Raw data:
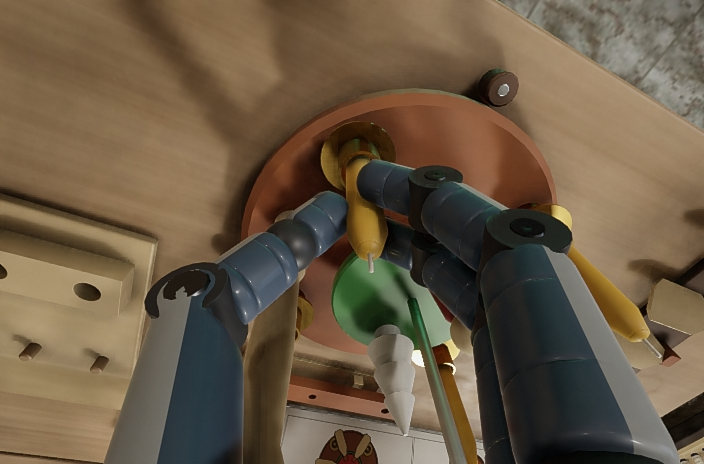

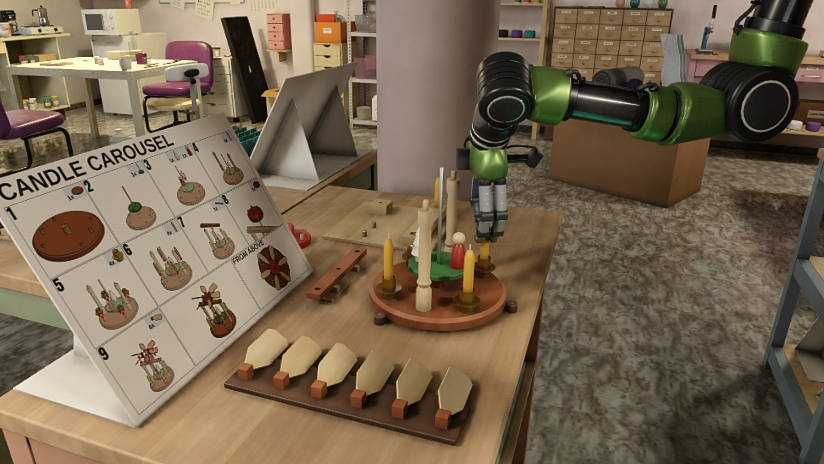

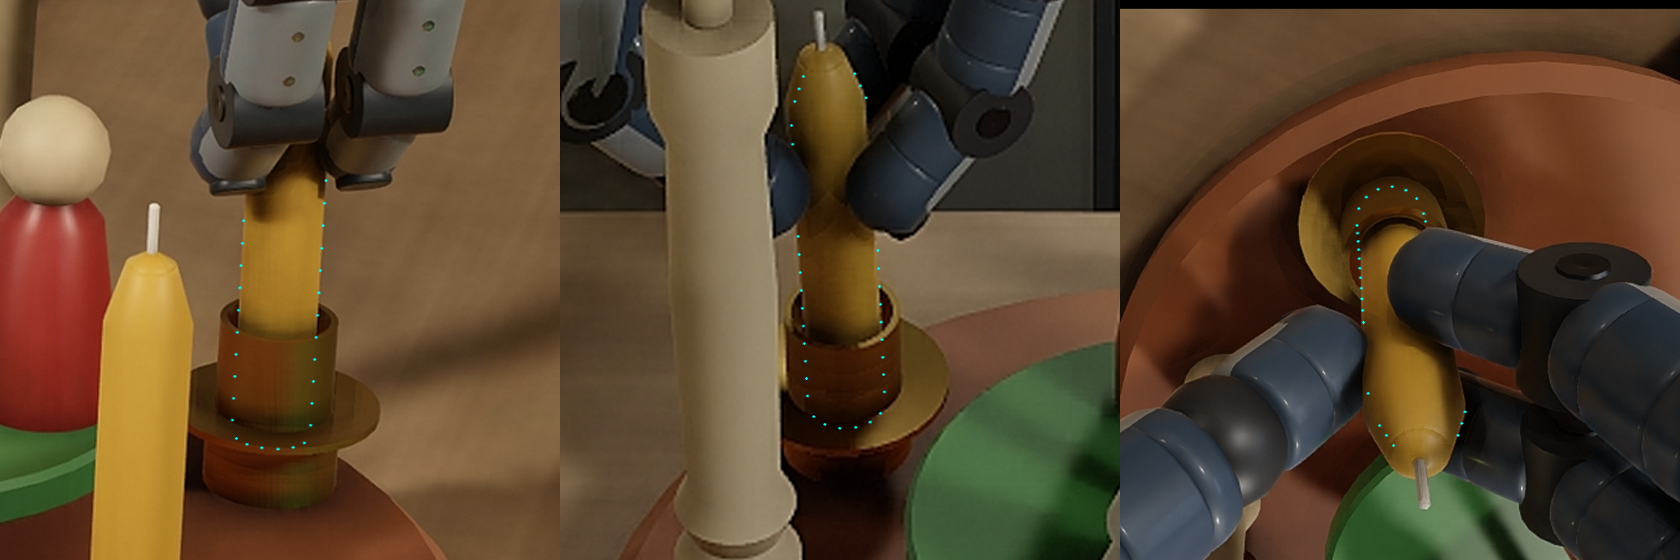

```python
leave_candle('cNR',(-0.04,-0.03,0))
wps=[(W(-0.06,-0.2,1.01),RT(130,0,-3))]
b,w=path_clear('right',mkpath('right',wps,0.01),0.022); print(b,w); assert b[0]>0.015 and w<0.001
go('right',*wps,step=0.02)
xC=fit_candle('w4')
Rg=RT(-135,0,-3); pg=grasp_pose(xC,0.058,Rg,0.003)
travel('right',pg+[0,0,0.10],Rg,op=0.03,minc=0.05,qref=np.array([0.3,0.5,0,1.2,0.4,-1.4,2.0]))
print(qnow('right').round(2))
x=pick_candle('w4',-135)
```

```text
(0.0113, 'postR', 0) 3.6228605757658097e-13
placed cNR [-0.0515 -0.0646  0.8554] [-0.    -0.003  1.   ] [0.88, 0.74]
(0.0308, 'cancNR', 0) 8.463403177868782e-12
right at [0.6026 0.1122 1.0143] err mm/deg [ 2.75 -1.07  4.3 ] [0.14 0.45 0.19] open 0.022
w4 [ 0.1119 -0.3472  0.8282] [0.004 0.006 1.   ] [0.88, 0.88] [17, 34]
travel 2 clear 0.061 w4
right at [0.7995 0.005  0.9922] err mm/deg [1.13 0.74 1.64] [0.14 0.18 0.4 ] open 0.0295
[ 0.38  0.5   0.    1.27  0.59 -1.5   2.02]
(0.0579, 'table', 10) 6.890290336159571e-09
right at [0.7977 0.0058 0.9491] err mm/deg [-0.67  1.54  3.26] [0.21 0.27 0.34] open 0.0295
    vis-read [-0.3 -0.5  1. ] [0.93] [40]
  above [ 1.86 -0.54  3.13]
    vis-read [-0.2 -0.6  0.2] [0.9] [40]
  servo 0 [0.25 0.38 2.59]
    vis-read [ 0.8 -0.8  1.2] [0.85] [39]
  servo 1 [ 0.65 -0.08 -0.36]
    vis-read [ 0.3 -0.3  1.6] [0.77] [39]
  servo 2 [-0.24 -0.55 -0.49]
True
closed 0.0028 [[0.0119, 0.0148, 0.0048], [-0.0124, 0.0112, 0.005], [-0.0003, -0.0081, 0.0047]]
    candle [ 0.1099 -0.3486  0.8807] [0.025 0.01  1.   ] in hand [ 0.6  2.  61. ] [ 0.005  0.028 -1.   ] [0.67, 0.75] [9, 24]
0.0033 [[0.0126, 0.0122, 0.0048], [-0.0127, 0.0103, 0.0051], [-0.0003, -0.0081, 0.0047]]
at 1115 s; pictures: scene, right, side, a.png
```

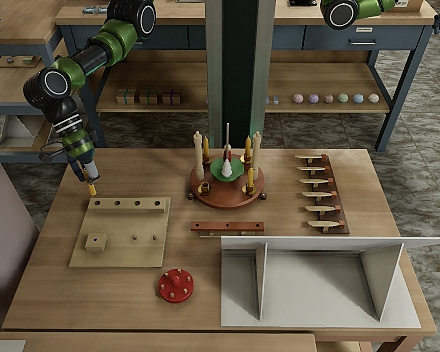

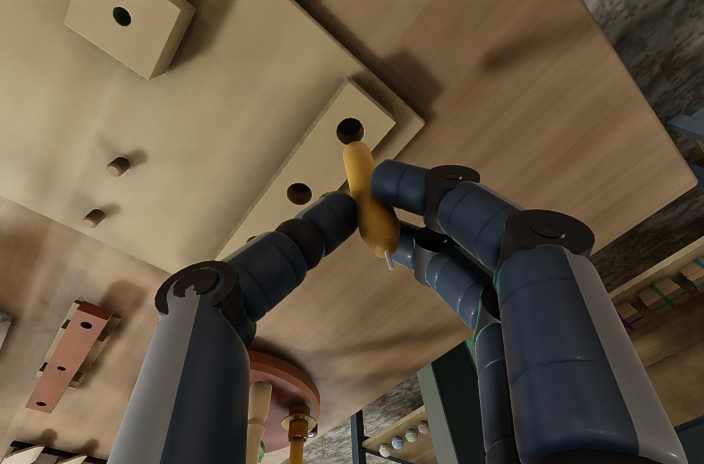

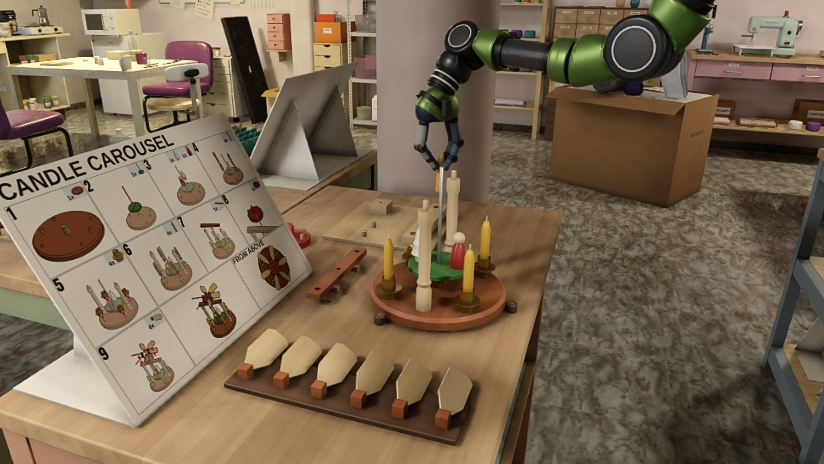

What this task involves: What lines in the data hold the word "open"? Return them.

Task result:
right at [0.6026 0.1122 1.0143] err mm/deg [ 2.75 -1.07  4.3 ] [0.14 0.45 0.19] open 0.022
right at [0.7995 0.005  0.9922] err mm/deg [1.13 0.74 1.64] [0.14 0.18 0.4 ] open 0.0295
right at [0.7977 0.0058 0.9491] err mm/deg [-0.67  1.54  3.26] [0.21 0.27 0.34] open 0.0295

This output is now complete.